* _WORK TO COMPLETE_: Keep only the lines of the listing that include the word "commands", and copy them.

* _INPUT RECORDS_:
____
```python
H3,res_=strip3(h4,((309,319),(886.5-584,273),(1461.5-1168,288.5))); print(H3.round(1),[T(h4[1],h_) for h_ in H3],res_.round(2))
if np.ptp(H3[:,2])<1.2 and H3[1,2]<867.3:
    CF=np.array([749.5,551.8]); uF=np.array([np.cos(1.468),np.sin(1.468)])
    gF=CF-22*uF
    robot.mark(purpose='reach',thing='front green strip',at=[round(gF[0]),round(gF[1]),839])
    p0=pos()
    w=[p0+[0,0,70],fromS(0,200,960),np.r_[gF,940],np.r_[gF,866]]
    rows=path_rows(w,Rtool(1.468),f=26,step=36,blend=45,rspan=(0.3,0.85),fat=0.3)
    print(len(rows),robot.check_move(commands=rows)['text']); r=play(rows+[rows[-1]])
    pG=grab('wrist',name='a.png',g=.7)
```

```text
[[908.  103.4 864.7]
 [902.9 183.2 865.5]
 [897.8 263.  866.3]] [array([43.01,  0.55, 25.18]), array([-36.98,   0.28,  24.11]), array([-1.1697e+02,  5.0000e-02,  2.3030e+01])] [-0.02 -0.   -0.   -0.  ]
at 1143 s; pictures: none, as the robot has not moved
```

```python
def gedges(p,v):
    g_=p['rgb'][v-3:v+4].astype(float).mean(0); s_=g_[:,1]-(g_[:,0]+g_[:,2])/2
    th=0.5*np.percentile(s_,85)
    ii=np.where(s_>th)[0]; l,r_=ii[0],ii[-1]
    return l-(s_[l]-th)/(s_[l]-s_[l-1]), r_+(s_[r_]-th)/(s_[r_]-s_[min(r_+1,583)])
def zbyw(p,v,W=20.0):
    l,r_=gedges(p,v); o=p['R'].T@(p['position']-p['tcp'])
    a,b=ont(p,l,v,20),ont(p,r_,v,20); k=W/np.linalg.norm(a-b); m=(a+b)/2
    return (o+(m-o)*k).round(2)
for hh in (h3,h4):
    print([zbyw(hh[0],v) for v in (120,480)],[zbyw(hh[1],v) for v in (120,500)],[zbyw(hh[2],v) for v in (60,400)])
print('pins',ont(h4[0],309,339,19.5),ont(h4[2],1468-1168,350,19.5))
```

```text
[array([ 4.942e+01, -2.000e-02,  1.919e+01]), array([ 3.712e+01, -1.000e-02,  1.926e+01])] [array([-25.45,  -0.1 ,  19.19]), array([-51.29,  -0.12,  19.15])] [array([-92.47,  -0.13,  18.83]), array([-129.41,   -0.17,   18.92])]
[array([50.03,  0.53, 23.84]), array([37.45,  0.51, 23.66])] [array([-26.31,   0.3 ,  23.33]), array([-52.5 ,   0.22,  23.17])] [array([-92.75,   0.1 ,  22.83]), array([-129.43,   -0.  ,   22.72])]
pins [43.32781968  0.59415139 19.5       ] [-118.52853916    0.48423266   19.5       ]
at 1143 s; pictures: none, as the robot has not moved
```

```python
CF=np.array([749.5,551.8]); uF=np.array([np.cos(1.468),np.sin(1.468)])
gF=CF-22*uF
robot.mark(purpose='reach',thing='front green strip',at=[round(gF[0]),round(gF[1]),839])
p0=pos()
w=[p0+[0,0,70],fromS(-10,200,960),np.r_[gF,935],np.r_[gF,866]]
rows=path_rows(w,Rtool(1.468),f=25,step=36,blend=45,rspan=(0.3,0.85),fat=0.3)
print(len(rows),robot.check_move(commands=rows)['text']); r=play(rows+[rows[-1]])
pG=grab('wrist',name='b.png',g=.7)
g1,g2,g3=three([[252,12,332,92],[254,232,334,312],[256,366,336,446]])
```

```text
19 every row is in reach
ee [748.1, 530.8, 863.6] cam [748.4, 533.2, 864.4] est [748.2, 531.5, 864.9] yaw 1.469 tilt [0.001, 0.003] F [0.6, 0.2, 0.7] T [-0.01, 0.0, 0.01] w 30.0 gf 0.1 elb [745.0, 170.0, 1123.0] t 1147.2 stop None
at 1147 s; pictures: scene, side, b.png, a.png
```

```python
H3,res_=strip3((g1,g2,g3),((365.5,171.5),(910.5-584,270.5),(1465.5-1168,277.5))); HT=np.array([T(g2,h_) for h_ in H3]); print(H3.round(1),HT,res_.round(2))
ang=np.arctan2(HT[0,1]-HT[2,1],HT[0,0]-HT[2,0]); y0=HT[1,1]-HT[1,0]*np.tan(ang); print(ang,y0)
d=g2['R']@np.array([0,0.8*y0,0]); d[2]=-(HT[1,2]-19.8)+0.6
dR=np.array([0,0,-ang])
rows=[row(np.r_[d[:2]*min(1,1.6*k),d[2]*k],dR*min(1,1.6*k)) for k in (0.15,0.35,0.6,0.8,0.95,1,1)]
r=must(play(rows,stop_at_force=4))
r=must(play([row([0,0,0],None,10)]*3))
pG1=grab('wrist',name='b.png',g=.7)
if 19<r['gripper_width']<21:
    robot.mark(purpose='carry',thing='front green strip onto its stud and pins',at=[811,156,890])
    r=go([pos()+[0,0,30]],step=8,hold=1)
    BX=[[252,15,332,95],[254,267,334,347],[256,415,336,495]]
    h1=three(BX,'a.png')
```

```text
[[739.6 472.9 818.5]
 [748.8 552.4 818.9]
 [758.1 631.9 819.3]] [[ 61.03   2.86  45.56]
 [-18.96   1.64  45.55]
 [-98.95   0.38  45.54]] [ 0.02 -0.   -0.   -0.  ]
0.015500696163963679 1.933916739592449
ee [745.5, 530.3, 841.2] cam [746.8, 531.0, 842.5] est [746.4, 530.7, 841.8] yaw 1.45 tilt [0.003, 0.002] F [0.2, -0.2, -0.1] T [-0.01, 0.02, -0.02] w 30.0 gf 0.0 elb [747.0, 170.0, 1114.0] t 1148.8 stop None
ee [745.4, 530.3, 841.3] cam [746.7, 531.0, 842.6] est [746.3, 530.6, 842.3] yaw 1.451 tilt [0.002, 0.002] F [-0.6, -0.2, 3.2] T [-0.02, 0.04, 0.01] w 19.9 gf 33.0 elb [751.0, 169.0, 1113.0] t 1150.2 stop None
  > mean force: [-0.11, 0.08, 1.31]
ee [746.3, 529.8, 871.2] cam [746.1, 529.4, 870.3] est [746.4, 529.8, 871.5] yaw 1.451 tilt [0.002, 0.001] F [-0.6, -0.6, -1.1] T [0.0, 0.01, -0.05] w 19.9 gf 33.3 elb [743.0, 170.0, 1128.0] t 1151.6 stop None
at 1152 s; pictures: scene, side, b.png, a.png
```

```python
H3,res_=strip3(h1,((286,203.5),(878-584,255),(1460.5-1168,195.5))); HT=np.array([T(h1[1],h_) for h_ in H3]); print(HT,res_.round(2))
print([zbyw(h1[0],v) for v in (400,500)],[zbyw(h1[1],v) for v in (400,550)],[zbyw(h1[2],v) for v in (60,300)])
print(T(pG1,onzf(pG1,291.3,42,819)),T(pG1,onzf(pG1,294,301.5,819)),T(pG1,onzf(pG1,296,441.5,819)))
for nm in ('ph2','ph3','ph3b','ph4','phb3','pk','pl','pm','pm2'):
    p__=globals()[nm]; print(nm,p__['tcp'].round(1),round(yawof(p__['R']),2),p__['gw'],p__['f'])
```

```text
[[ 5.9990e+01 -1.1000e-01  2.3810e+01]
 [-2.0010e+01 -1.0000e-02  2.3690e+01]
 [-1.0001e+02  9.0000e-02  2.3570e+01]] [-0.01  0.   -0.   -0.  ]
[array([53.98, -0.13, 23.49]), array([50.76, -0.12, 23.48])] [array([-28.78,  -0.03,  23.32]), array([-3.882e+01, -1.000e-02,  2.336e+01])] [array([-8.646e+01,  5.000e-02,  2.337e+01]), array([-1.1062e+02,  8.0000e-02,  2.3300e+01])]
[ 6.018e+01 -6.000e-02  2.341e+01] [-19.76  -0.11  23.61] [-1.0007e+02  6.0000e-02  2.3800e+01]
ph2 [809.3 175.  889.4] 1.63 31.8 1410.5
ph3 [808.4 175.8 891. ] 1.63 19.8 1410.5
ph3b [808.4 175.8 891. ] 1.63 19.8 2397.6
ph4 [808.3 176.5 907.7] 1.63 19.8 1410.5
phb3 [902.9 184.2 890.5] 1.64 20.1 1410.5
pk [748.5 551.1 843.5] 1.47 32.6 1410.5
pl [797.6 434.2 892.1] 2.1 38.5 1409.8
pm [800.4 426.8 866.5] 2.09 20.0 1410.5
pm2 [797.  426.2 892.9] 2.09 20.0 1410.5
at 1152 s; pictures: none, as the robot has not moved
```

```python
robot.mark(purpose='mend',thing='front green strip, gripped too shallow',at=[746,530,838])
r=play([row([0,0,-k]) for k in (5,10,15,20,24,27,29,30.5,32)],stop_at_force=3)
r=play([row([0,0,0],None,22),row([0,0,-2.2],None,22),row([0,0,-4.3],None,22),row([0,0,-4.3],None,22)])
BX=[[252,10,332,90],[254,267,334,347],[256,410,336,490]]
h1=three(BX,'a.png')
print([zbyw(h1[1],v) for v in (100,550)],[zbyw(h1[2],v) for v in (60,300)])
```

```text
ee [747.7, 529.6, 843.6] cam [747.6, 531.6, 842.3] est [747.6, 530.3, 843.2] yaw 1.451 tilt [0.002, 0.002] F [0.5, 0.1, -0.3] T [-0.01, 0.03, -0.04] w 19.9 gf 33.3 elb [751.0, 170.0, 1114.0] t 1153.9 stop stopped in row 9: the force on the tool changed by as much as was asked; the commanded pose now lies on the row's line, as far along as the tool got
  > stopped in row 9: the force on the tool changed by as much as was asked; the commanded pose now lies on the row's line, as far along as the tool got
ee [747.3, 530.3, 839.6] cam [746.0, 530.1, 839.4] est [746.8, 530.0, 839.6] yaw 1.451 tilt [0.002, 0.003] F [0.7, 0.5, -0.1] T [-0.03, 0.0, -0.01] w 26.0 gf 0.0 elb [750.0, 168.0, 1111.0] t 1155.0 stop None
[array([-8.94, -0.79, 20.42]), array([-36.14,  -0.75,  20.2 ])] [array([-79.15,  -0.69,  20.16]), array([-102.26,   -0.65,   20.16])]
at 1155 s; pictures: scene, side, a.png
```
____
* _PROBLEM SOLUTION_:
    print(len(rows),robot.check_move(commands=rows)['text']); r=play(rows+[rows[-1]])
print(len(rows),robot.check_move(commands=rows)['text']); r=play(rows+[rows[-1]])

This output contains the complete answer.